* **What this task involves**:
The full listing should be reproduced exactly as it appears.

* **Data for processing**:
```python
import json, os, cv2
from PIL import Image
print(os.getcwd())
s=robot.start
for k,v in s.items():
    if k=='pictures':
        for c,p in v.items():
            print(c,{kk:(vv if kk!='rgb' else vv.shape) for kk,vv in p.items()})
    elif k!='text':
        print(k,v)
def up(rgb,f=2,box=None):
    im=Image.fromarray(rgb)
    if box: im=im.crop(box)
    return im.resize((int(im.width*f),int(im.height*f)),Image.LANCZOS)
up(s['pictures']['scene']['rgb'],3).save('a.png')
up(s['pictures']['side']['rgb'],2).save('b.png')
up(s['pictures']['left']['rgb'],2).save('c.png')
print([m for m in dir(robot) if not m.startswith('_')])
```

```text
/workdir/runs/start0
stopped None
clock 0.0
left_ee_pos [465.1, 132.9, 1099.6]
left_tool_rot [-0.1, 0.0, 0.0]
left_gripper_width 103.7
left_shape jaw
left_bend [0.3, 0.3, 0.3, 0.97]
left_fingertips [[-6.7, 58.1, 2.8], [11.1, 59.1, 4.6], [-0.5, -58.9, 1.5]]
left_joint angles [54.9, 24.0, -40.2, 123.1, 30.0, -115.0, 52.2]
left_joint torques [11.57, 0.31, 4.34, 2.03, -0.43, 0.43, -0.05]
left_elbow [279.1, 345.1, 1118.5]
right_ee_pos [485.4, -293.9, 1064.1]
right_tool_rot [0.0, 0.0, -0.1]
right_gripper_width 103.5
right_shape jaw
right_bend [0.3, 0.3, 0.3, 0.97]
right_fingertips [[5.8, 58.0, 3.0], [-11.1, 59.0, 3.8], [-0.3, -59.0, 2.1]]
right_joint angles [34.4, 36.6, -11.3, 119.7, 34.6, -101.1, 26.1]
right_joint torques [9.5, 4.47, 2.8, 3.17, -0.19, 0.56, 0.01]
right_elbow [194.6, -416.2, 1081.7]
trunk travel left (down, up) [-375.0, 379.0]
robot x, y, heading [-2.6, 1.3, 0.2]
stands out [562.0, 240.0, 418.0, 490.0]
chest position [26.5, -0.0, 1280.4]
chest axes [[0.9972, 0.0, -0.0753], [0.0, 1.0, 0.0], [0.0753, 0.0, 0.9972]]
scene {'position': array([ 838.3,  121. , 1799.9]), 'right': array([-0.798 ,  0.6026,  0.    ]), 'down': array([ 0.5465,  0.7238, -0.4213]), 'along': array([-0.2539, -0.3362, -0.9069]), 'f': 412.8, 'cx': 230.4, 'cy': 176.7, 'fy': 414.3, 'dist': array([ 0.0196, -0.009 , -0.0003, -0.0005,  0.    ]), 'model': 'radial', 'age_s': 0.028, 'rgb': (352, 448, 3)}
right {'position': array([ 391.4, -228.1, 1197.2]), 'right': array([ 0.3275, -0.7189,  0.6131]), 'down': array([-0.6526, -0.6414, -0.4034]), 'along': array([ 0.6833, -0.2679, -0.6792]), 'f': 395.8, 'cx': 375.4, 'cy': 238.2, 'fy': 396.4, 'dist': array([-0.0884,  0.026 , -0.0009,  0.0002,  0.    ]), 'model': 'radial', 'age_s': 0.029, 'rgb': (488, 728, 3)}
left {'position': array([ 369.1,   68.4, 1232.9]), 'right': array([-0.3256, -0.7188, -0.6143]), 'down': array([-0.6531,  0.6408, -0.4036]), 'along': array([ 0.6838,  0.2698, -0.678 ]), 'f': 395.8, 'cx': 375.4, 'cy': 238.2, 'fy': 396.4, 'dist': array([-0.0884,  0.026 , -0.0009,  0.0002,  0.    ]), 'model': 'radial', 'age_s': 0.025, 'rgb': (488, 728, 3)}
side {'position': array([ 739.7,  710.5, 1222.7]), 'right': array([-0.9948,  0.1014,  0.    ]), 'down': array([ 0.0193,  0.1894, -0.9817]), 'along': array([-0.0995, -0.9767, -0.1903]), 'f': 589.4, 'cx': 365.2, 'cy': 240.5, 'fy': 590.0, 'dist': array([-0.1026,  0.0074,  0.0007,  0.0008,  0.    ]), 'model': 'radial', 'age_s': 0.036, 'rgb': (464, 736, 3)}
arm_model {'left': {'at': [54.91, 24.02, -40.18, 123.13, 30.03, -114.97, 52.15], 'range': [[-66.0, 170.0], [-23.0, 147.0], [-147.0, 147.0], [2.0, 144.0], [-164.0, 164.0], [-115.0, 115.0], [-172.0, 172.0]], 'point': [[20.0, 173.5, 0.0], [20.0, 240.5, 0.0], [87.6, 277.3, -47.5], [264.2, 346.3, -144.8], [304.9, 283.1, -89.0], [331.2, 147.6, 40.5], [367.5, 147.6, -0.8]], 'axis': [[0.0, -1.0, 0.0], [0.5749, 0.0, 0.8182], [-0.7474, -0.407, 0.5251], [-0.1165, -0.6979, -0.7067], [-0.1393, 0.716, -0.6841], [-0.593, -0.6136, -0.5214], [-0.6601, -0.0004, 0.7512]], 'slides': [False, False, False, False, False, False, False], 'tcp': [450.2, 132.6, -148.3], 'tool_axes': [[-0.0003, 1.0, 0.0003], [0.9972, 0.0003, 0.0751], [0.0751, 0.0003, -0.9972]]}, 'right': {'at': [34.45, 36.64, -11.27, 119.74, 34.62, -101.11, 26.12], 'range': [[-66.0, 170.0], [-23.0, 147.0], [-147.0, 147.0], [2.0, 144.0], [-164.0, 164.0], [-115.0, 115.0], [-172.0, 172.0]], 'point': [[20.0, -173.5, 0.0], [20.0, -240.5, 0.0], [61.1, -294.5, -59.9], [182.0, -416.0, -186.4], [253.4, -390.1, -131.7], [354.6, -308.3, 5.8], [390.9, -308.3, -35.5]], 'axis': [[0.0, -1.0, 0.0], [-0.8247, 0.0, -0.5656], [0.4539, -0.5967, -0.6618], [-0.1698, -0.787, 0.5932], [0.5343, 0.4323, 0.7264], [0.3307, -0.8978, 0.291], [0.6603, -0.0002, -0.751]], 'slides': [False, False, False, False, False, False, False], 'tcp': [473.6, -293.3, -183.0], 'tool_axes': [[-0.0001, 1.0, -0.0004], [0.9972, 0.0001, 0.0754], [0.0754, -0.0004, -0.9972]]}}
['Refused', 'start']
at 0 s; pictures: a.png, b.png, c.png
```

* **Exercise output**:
```python
import json, os, cv2
from PIL import Image
print(os.getcwd())
s=robot.start
for k,v in s.items():
    if k=='pictures':
        for c,p in v.items():
            print(c,{kk:(vv if kk!='rgb' else vv.shape) for kk,vv in p.items()})
    elif k!='text':
        print(k,v)
def up(rgb,f=2,box=None):
    im=Image.fromarray(rgb)
    if box: im=im.crop(box)
    return im.resize((int(im.width*f),int(im.height*f)),Image.LANCZOS)
up(s['pictures']['scene']['rgb'],3).save('a.png')
up(s['pictures']['side']['rgb'],2).save('b.png')
up(s['pictures']['left']['rgb'],2).save('c.png')
print([m for m in dir(robot) if not m.startswith('_')])
```

```text
/workdir/runs/start0
stopped None
clock 0.0
left_ee_pos [465.1, 132.9, 1099.6]
left_tool_rot [-0.1, 0.0, 0.0]
left_gripper_width 103.7
left_shape jaw
left_bend [0.3, 0.3, 0.3, 0.97]
left_fingertips [[-6.7, 58.1, 2.8], [11.1, 59.1, 4.6], [-0.5, -58.9, 1.5]]
left_joint angles [54.9, 24.0, -40.2, 123.1, 30.0, -115.0, 52.2]
left_joint torques [11.57, 0.31, 4.34, 2.03, -0.43, 0.43, -0.05]
left_elbow [279.1, 345.1, 1118.5]
right_ee_pos [485.4, -293.9, 1064.1]
right_tool_rot [0.0, 0.0, -0.1]
right_gripper_width 103.5
right_shape jaw
right_bend [0.3, 0.3, 0.3, 0.97]
right_fingertips [[5.8, 58.0, 3.0], [-11.1, 59.0, 3.8], [-0.3, -59.0, 2.1]]
right_joint angles [34.4, 36.6, -11.3, 119.7, 34.6, -101.1, 26.1]
right_joint torques [9.5, 4.47, 2.8, 3.17, -0.19, 0.56, 0.01]
right_elbow [194.6, -416.2, 1081.7]
trunk travel left (down, up) [-375.0, 379.0]
robot x, y, heading [-2.6, 1.3, 0.2]
stands out [562.0, 240.0, 418.0, 490.0]
chest position [26.5, -0.0, 1280.4]
chest axes [[0.9972, 0.0, -0.0753], [0.0, 1.0, 0.0], [0.0753, 0.0, 0.9972]]
scene {'position': array([ 838.3,  121. , 1799.9]), 'right': array([-0.798 ,  0.6026,  0.    ]), 'down': array([ 0.5465,  0.7238, -0.4213]), 'along': array([-0.2539, -0.3362, -0.9069]), 'f': 412.8, 'cx': 230.4, 'cy': 176.7, 'fy': 414.3, 'dist': array([ 0.0196, -0.009 , -0.0003, -0.0005,  0.    ]), 'model': 'radial', 'age_s': 0.028, 'rgb': (352, 448, 3)}
right {'position': array([ 391.4, -228.1, 1197.2]), 'right': array([ 0.3275, -0.7189,  0.6131]), 'down': array([-0.6526, -0.6414, -0.4034]), 'along': array([ 0.6833, -0.2679, -0.6792]), 'f': 395.8, 'cx': 375.4, 'cy': 238.2, 'fy': 396.4, 'dist': array([-0.0884,  0.026 , -0.0009,  0.0002,  0.    ]), 'model': 'radial', 'age_s': 0.029, 'rgb': (488, 728, 3)}
left {'position': array([ 369.1,   68.4, 1232.9]), 'right': array([-0.3256, -0.7188, -0.6143]), 'down': array([-0.6531,  0.6408, -0.4036]), 'along': array([ 0.6838,  0.2698, -0.678 ]), 'f': 395.8, 'cx': 375.4, 'cy': 238.2, 'fy': 396.4, 'dist': array([-0.0884,  0.026 , -0.0009,  0.0002,  0.    ]), 'model': 'radial', 'age_s': 0.025, 'rgb': (488, 728, 3)}
side {'position': array([ 739.7,  710.5, 1222.7]), 'right': array([-0.9948,  0.1014,  0.    ]), 'down': array([ 0.0193,  0.1894, -0.9817]), 'along': array([-0.0995, -0.9767, -0.1903]), 'f': 589.4, 'cx': 365.2, 'cy': 240.5, 'fy': 590.0, 'dist': array([-0.1026,  0.0074,  0.0007,  0.0008,  0.    ]), 'model': 'radial', 'age_s': 0.036, 'rgb': (464, 736, 3)}
arm_model {'left': {'at': [54.91, 24.02, -40.18, 123.13, 30.03, -114.97, 52.15], 'range': [[-66.0, 170.0], [-23.0, 147.0], [-147.0, 147.0], [2.0, 144.0], [-164.0, 164.0], [-115.0, 115.0], [-172.0, 172.0]], 'point': [[20.0, 173.5, 0.0], [20.0, 240.5, 0.0], [87.6, 277.3, -47.5], [264.2, 346.3, -144.8], [304.9, 283.1, -89.0], [331.2, 147.6, 40.5], [367.5, 147.6, -0.8]], 'axis': [[0.0, -1.0, 0.0], [0.5749, 0.0, 0.8182], [-0.7474, -0.407, 0.5251], [-0.1165, -0.6979, -0.7067], [-0.1393, 0.716, -0.6841], [-0.593, -0.6136, -0.5214], [-0.6601, -0.0004, 0.7512]], 'slides': [False, False, False, False, False, False, False], 'tcp': [450.2, 132.6, -148.3], 'tool_axes': [[-0.0003, 1.0, 0.0003], [0.9972, 0.0003, 0.0751], [0.0751, 0.0003, -0.9972]]}, 'right': {'at': [34.45, 36.64, -11.27, 119.74, 34.62, -101.11, 26.12], 'range': [[-66.0, 170.0], [-23.0, 147.0], [-147.0, 147.0], [2.0, 144.0], [-164.0, 164.0], [-115.0, 115.0], [-172.0, 172.0]], 'point': [[20.0, -173.5, 0.0], [20.0, -240.5, 0.0], [61.1, -294.5, -59.9], [182.0, -416.0, -186.4], [253.4, -390.1, -131.7], [354.6, -308.3, 5.8], [390.9, -308.3, -35.5]], 'axis': [[0.0, -1.0, 0.0], [-0.8247, 0.0, -0.5656], [0.4539, -0.5967, -0.6618], [-0.1698, -0.787, 0.5932], [0.5343, 0.4323, 0.7264], [0.3307, -0.8978, 0.291], [0.6603, -0.0002, -0.751]], 'slides': [False, False, False, False, False, False, False], 'tcp': [473.6, -293.3, -183.0], 'tool_axes': [[-0.0001, 1.0, -0.0004], [0.9972, 0.0001, 0.0754], [0.0754, -0.0004, -0.9972]]}}
['Refused', 'start']
at 0 s; pictures: a.png, b.png, c.png
```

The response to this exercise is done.